Three charges are produced on the Verticus of the squareof side 1m then find the resultant force on any one of the corner.
To find the resultant force on any one of the corners of a square due to three charges, we need to consider the electrical forces exerted by each charge and calculate the net force.
Let's assume that the square lies in the xy-plane, with one corner at the origin (0,0). We'll label the other three corners as A, B, and C, respectively.
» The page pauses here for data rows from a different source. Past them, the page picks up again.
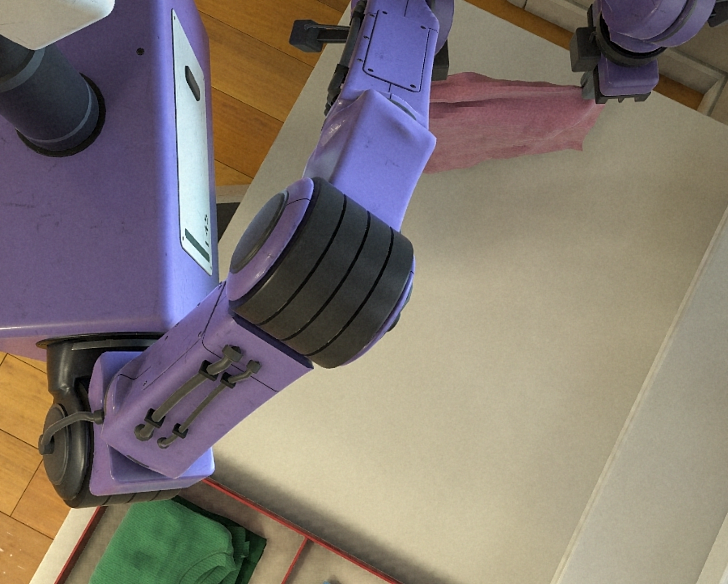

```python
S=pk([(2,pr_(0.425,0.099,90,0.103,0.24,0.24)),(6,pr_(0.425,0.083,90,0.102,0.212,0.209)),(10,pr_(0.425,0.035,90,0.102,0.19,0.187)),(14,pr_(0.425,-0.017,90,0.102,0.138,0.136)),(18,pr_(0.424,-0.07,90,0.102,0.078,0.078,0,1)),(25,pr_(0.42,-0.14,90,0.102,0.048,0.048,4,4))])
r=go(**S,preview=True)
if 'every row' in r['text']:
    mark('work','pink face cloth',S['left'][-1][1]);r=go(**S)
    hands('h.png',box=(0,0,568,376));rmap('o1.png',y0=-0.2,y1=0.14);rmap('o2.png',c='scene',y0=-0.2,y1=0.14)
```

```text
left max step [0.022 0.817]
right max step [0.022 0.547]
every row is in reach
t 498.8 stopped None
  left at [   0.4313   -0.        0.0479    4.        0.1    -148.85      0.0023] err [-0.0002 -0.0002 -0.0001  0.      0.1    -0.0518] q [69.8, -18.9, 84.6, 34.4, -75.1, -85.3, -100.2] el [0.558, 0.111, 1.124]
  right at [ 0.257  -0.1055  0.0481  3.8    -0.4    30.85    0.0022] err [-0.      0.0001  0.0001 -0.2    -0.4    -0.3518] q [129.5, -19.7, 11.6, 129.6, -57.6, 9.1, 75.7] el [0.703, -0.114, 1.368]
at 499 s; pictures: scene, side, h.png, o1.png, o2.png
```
The formula to calculate the electrical force between two charges is given by Coulomb's Law:
F = k * (q1 * q2) / r^2
Where:
- F is the electrical force between the charges,
- k is the electrostatic constant (approximately equal to 9 x 10^9 N * m^2 / C^2),
- q1 and q2 are the magnitudes of the charges,
- r is the distance between the charges.
For our scenario, let's assume the charges at the vertices of the square have the same magnitude, q. We'll refer to the charges at A, B, and C as q1, q2, and q3, respectively.
Since all three charges are the same magnitude, and the distances from each corner to any adjacent corners are equal, the magnitudes of the electrical forces on each corner due to the other charges will be equal.
Now, let's consider the forces acting on one of the corners, like A. To calculate the net force, we need to find the vector sum of the forces acting on A due to the other charges.
Since the forces are equal in magnitude and opposite in direction (due to the symmetry of the square), they will cancel each other out along the diagonal passing through A.
Therefore, the net force acting on any one of the corners of the square due to three charges will be zero.